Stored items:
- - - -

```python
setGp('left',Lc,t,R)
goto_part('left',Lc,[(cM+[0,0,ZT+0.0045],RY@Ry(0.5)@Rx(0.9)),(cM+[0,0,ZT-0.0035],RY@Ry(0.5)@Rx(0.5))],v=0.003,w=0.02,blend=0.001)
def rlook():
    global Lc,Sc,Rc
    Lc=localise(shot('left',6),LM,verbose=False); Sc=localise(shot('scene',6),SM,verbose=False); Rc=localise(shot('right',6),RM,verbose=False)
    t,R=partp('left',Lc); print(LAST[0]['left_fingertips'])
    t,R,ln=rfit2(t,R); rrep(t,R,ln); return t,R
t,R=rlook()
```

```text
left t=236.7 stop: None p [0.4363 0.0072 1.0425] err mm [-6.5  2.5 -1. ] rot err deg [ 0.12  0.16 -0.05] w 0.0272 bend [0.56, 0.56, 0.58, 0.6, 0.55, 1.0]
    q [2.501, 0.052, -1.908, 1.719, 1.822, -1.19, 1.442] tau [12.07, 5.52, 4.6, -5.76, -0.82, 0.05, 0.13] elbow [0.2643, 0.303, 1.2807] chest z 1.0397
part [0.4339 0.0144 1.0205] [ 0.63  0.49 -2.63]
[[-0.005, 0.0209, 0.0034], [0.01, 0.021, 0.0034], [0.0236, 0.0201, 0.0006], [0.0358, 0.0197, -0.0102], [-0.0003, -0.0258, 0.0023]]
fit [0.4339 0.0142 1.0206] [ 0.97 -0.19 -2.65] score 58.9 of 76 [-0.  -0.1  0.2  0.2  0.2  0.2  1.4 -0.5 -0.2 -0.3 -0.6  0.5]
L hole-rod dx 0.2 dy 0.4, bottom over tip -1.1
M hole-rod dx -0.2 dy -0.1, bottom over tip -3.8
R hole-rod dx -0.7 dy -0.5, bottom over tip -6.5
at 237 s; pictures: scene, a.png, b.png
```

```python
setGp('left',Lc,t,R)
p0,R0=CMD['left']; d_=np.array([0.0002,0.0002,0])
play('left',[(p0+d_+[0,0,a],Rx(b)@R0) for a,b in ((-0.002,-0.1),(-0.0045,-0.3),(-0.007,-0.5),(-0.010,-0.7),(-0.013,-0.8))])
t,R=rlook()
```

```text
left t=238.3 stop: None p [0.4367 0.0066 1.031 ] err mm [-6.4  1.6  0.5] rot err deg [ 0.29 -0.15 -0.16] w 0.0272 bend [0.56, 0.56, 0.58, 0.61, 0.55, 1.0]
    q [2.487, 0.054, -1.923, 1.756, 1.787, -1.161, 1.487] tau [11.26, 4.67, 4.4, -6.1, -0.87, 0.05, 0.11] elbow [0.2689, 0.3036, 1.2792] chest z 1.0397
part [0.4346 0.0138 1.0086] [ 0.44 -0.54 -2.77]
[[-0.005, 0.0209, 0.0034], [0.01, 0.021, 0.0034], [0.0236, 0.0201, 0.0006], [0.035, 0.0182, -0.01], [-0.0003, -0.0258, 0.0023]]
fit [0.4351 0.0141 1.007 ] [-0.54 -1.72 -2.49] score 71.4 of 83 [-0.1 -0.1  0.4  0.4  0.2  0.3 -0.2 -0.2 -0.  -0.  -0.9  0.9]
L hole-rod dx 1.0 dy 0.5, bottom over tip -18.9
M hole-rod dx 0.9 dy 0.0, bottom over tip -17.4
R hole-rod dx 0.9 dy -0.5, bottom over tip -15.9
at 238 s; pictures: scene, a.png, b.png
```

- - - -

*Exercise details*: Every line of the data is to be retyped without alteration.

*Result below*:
```python
setGp('left',Lc,t,R)
goto_part('left',Lc,[(cM+[0,0,ZT+0.0045],RY@Ry(0.5)@Rx(0.9)),(cM+[0,0,ZT-0.0035],RY@Ry(0.5)@Rx(0.5))],v=0.003,w=0.02,blend=0.001)
def rlook():
    global Lc,Sc,Rc
    Lc=localise(shot('left',6),LM,verbose=False); Sc=localise(shot('scene',6),SM,verbose=False); Rc=localise(shot('right',6),RM,verbose=False)
    t,R=partp('left',Lc); print(LAST[0]['left_fingertips'])
    t,R,ln=rfit2(t,R); rrep(t,R,ln); return t,R
t,R=rlook()
```

```text
left t=236.7 stop: None p [0.4363 0.0072 1.0425] err mm [-6.5  2.5 -1. ] rot err deg [ 0.12  0.16 -0.05] w 0.0272 bend [0.56, 0.56, 0.58, 0.6, 0.55, 1.0]
    q [2.501, 0.052, -1.908, 1.719, 1.822, -1.19, 1.442] tau [12.07, 5.52, 4.6, -5.76, -0.82, 0.05, 0.13] elbow [0.2643, 0.303, 1.2807] chest z 1.0397
part [0.4339 0.0144 1.0205] [ 0.63  0.49 -2.63]
[[-0.005, 0.0209, 0.0034], [0.01, 0.021, 0.0034], [0.0236, 0.0201, 0.0006], [0.0358, 0.0197, -0.0102], [-0.0003, -0.0258, 0.0023]]
fit [0.4339 0.0142 1.0206] [ 0.97 -0.19 -2.65] score 58.9 of 76 [-0.  -0.1  0.2  0.2  0.2  0.2  1.4 -0.5 -0.2 -0.3 -0.6  0.5]
L hole-rod dx 0.2 dy 0.4, bottom over tip -1.1
M hole-rod dx -0.2 dy -0.1, bottom over tip -3.8
R hole-rod dx -0.7 dy -0.5, bottom over tip -6.5
at 237 s; pictures: scene, a.png, b.png
```

```python
setGp('left',Lc,t,R)
p0,R0=CMD['left']; d_=np.array([0.0002,0.0002,0])
play('left',[(p0+d_+[0,0,a],Rx(b)@R0) for a,b in ((-0.002,-0.1),(-0.0045,-0.3),(-0.007,-0.5),(-0.010,-0.7),(-0.013,-0.8))])
t,R=rlook()
```

```text
left t=238.3 stop: None p [0.4367 0.0066 1.031 ] err mm [-6.4  1.6  0.5] rot err deg [ 0.29 -0.15 -0.16] w 0.0272 bend [0.56, 0.56, 0.58, 0.61, 0.55, 1.0]
    q [2.487, 0.054, -1.923, 1.756, 1.787, -1.161, 1.487] tau [11.26, 4.67, 4.4, -6.1, -0.87, 0.05, 0.11] elbow [0.2689, 0.3036, 1.2792] chest z 1.0397
part [0.4346 0.0138 1.0086] [ 0.44 -0.54 -2.77]
[[-0.005, 0.0209, 0.0034], [0.01, 0.021, 0.0034], [0.0236, 0.0201, 0.0006], [0.035, 0.0182, -0.01], [-0.0003, -0.0258, 0.0023]]
fit [0.4351 0.0141 1.007 ] [-0.54 -1.72 -2.49] score 71.4 of 83 [-0.1 -0.1  0.4  0.4  0.2  0.3 -0.2 -0.2 -0.  -0.  -0.9  0.9]
L hole-rod dx 1.0 dy 0.5, bottom over tip -18.9
M hole-rod dx 0.9 dy 0.0, bottom over tip -17.4
R hole-rod dx 0.9 dy -0.5, bottom over tip -15.9
at 238 s; pictures: scene, a.png, b.png
```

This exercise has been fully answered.